UN Photo | Mark Garten
UN Photo | Mark Garten
JAKATASATU.COM – Suatu pagi di tenda pengungsian Cabo Delgado, Mozambik, Amina—seorang ibu muda berusia 27 tahun—mencoba menenangkan bayinya yang menangis karena demam. Tenaga medis yang biasanya datang seminggu sekali sudah dua bulan tak lagi tampak. Obat-obatan kosong. Harapan perlahan sirna. Amina tak tahu bahwa tangisan anaknya adalah gema dari krisis yang terjadi jauh di New York, di markas besar Perserikatan Bangsa-Bangsa (PBB).
Per 9 Mei 2025, organisasi internasional yang dibentuk untuk menjaga perdamaian dan kemanusiaan ini hanya menerima US$1,8 miliar dari total anggaran tahunan US$3,7 miliar. Tambahan tunggakan masa lalu membuat kekurangan dana membengkak menjadi US$2,4 miliar. Konsekuensinya? Jutaan manusia, seperti Amina dan anaknya, berada di ujung tanduk.

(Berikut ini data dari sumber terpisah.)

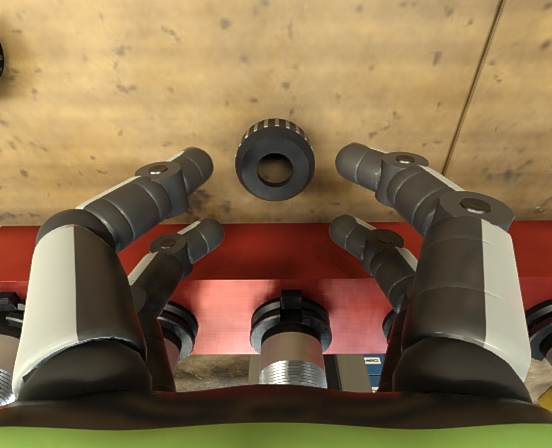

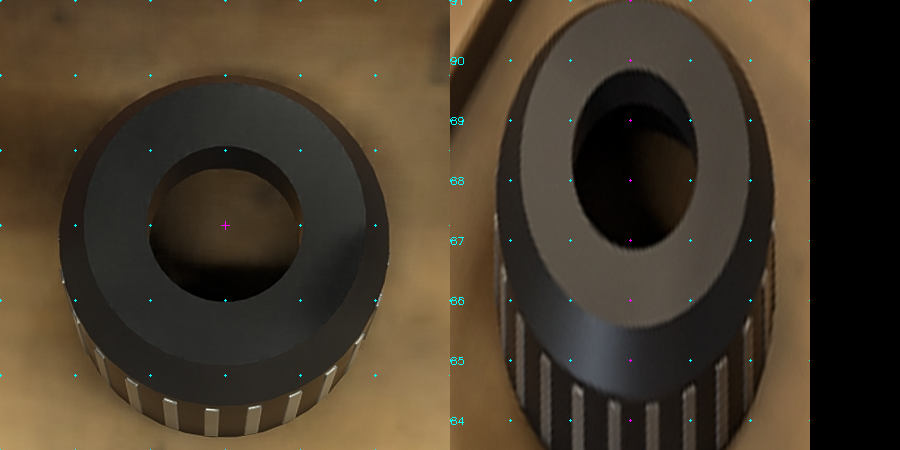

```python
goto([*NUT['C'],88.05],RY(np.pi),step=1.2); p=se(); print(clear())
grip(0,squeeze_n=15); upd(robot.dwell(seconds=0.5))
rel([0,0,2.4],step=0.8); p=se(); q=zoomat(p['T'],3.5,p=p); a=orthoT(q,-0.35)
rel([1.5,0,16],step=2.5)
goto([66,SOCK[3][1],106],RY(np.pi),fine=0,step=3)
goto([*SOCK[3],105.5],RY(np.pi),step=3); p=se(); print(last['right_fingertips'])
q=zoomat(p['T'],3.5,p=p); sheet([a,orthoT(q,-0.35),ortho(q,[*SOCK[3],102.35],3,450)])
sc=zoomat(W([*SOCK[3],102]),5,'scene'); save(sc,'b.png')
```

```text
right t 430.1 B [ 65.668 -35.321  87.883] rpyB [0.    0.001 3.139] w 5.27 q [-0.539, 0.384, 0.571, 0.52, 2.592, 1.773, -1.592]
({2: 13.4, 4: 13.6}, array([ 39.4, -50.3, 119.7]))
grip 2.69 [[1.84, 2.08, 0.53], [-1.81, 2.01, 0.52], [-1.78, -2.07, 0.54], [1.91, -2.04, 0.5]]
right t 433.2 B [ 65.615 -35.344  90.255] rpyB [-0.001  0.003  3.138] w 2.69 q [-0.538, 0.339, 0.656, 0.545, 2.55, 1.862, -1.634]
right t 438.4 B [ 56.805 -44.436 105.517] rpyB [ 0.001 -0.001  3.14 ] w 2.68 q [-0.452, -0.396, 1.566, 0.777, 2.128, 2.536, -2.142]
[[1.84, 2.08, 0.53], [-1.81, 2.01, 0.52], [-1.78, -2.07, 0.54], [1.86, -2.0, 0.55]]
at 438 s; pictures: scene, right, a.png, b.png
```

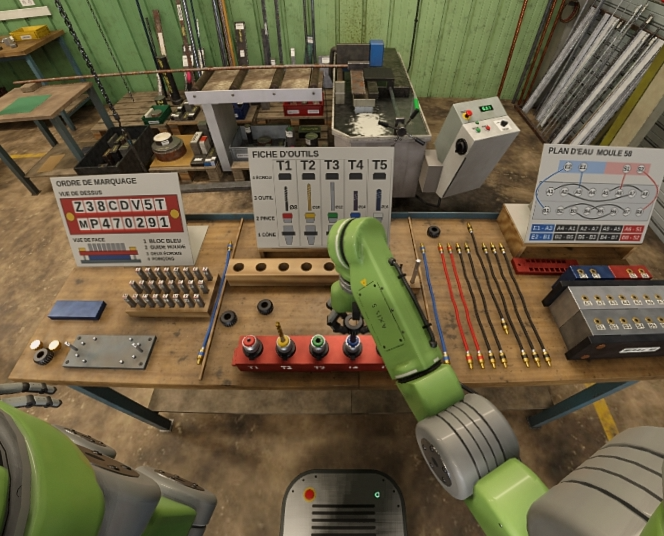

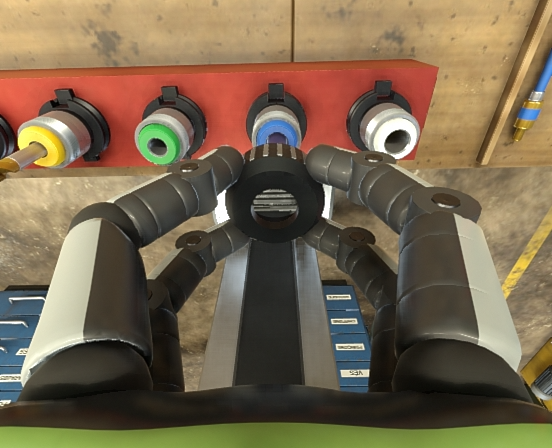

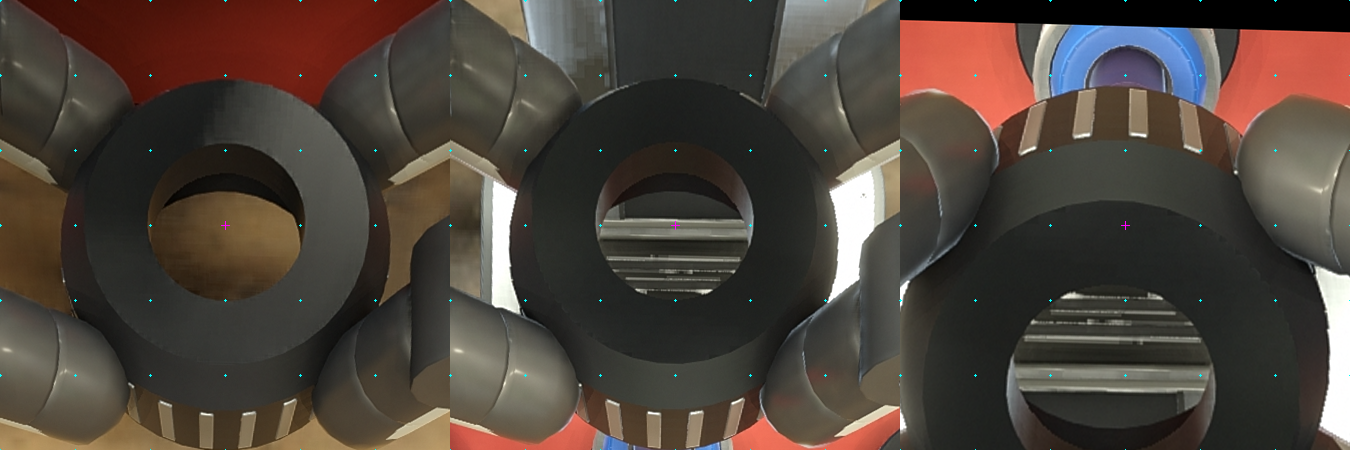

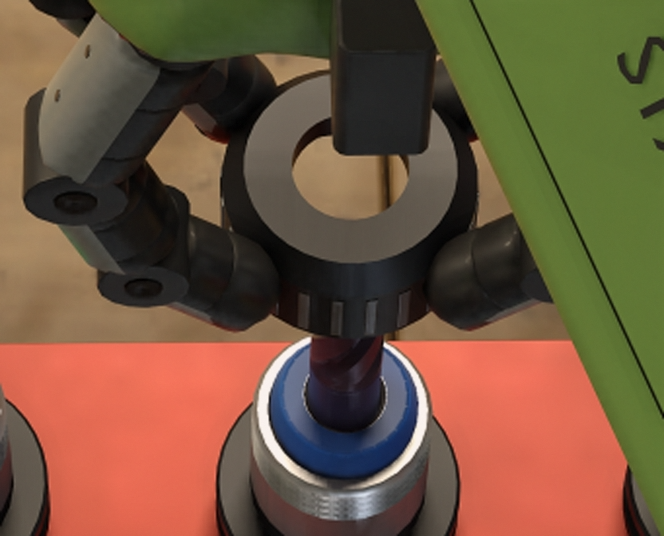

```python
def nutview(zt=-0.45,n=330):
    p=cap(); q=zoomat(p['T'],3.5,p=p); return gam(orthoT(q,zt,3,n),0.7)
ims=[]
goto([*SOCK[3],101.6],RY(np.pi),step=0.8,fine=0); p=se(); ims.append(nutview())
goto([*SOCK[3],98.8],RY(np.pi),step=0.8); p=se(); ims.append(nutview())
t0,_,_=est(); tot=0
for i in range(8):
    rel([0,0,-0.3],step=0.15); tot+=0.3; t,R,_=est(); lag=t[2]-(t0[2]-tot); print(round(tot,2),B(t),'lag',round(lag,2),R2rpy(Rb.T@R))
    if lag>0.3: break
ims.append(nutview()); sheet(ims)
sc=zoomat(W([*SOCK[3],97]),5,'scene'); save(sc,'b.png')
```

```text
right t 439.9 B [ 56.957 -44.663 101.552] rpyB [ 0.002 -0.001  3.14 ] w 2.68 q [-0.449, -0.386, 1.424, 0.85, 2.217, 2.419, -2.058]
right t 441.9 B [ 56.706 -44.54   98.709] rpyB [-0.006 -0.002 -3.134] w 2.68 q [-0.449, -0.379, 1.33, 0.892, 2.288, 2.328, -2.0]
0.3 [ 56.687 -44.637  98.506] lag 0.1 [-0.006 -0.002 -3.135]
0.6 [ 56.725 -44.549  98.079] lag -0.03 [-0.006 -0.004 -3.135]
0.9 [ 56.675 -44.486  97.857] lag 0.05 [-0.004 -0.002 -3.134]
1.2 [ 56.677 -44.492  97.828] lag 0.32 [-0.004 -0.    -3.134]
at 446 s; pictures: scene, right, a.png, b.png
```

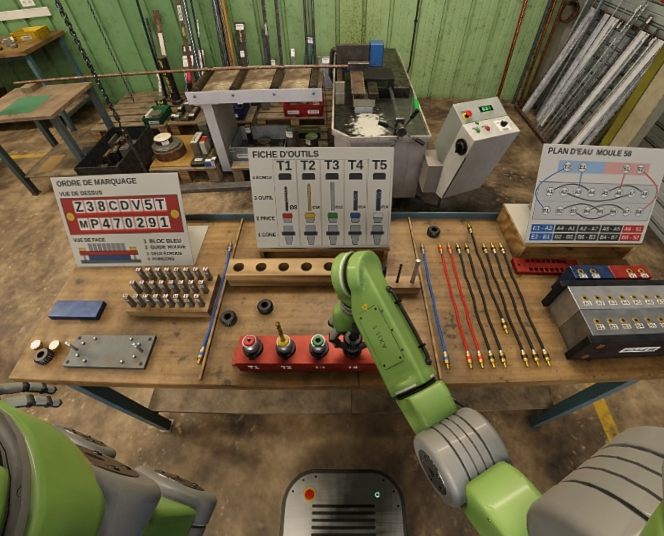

Tanggung Jawab yang Terlupakan
Yang paling ironis: krisis ini bukan karena bencana alam, bukan pula karena perang yang tiba-tiba. Ini terjadi karena negara-negara kaya—yang selama ini berdiri di podium moral dunia—menahan dompet mereka.
Amerika Serikat, misalnya, menunggak hingga US$1,5 miliar, menjadi kontributor tunggakan terbesar. Ini adalah warisan dari pemerintahan Trump yang memutuskan untuk memangkas kontribusi sebagai bagian dari strategi penghematan nasional. Negara besar lain juga tak lepas dari daftar tunggakan: Tiongkok (US$597 juta), Rusia (US$72 juta), Arab Saudi (US$42 juta), Meksiko dan Venezuela masing-masing (US$38 juta). Sisanya, negara-negara lain menyumbang tunggakan kolektif sebesar US$137 juta.
Krisis ini menjalar ke semua lini: misi penjaga perdamaian PBB menanggung utang US$2,7 miliar hingga akhir April.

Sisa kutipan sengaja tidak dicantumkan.